Akim: Suçlu hükümettir!

Yayın Tarihi: 27/06/15 07:00
okuma süresi: 7 dak.
A- A A+

Kıb-Tek'in etrafında üç tur attıktan sonra zor bela bir apartman önünde park yeri buldum ve kuruma girebildim…

Dönüşte de aracın silecekleri havadaydı, belli ki apartman sakinlerinden biri tepkisini böyle göstermişti ve yerden göğe kadar da haklıydı!

Sıradan bir vatandaş olarak aracınızla kurumun hemen içindeki par yerine giremezsiniz çünkü orası yönetici takımının ve zaten barikat var…

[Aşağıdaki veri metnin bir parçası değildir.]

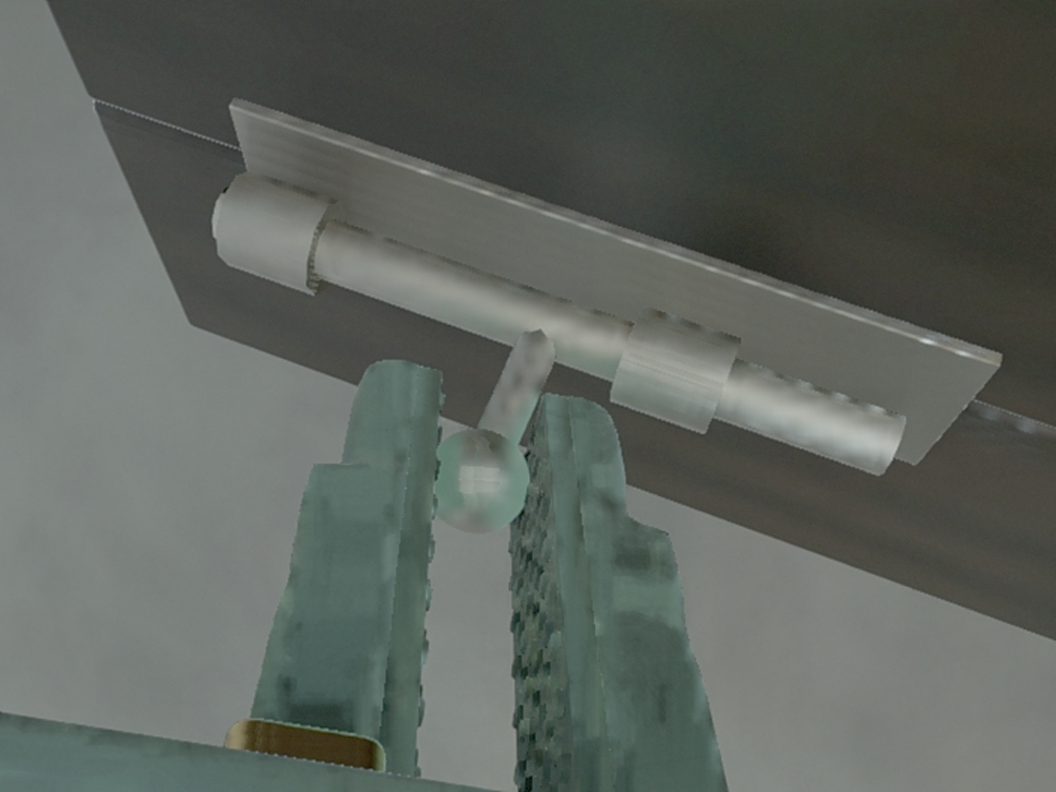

Kurumun hemen yanındaki park yerine de giremezsiniz çünkü orası da çalışanlara tahsis edilmiş, önüne de kocaman girilmez levhası koşmuşlar..

Burasının hemen yanındaki park yeri de vatandaşa ayrılmış ama orada yer bulmak zaten imkansız çünkü çalışanlar da oraya park ediyor…

İlla ki kurumdan çok uzak bir sokağa bir apartmanın önüne park edeceksiniz!

…

Kıb-Tek yönetim kurulu başkanı İsmet Akim ile buluşunca ilk olarak bunu şikayet ettim…

"Siz ve çalışanlar için park yeri var ama para ödemek için gelenler kurum civarında park yeri bulamıyor" diye…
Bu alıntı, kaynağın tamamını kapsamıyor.